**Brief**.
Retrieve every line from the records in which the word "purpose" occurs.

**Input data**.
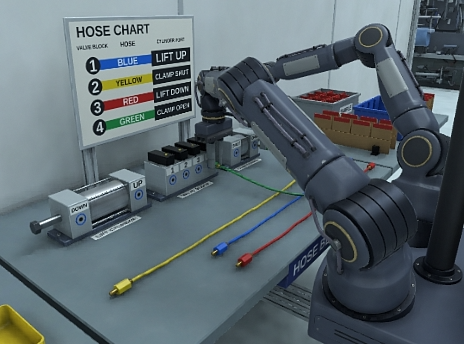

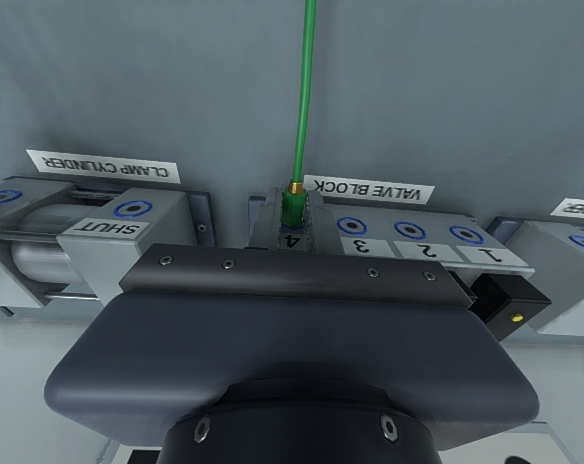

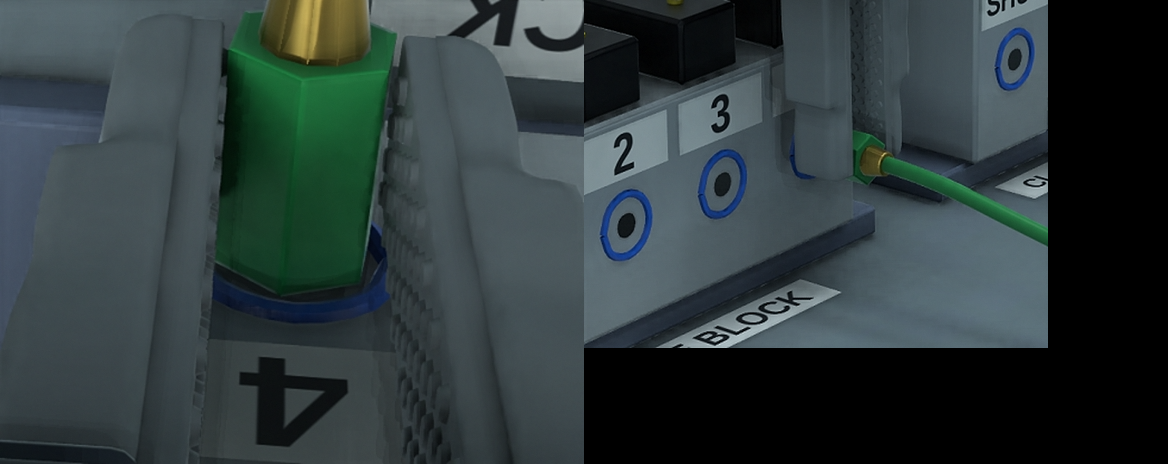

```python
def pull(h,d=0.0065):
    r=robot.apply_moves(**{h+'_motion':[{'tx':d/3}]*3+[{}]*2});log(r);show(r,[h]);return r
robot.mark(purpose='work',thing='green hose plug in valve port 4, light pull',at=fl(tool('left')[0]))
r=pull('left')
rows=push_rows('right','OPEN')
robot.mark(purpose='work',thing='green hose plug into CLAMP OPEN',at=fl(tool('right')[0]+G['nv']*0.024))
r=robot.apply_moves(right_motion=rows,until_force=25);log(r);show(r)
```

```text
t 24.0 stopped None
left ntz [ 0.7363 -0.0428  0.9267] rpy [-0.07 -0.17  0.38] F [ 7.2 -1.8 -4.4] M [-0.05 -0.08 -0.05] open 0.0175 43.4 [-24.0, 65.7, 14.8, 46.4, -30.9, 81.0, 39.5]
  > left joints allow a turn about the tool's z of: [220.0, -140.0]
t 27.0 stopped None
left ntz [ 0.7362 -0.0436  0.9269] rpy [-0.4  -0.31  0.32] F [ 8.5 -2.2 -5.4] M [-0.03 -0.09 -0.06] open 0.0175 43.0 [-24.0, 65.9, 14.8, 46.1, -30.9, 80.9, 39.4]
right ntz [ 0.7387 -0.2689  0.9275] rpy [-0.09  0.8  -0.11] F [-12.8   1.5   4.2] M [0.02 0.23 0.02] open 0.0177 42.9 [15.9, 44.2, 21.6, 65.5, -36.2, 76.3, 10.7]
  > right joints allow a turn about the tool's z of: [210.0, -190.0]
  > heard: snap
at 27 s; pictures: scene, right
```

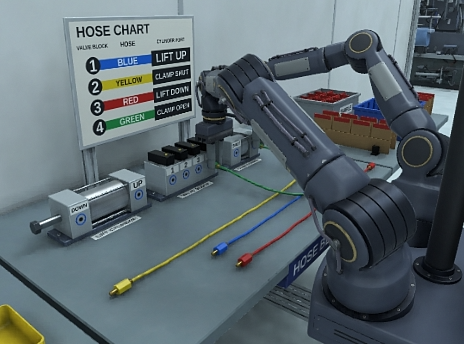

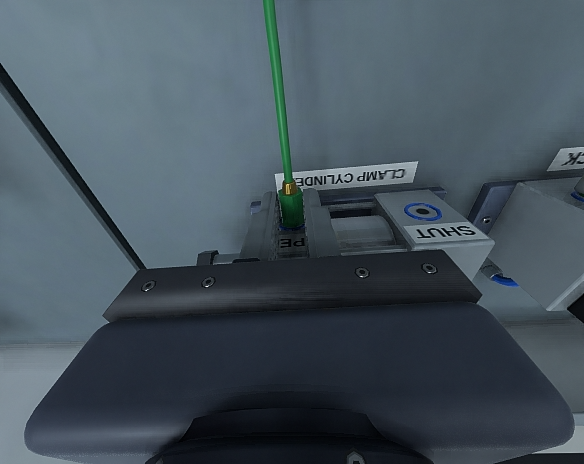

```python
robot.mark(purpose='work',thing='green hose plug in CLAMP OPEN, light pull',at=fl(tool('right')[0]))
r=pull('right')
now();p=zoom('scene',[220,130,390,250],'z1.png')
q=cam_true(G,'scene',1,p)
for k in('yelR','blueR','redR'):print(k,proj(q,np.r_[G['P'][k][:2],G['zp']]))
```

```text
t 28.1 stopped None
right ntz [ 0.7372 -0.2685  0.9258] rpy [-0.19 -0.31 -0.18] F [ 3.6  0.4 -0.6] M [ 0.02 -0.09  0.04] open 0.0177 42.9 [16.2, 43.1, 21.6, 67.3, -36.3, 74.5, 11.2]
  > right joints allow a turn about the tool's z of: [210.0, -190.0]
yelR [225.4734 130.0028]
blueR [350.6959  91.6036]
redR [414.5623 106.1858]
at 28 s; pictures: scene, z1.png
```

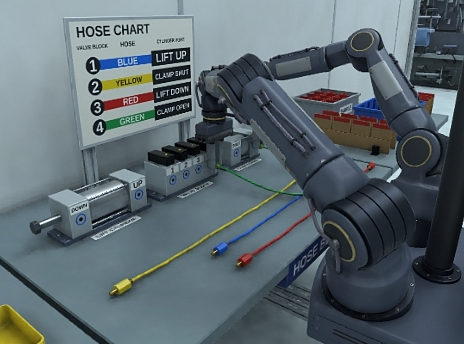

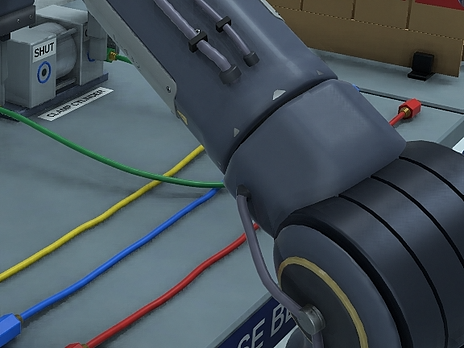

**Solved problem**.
robot.mark(purpose='work',thing='green hose plug in valve port 4, light pull',at=fl(tool('left')[0]))
robot.mark(purpose='work',thing='green hose plug into CLAMP OPEN',at=fl(tool('right')[0]+G['nv']*0.024))
robot.mark(purpose='work',thing='green hose plug in CLAMP OPEN, light pull',at=fl(tool('right')[0]))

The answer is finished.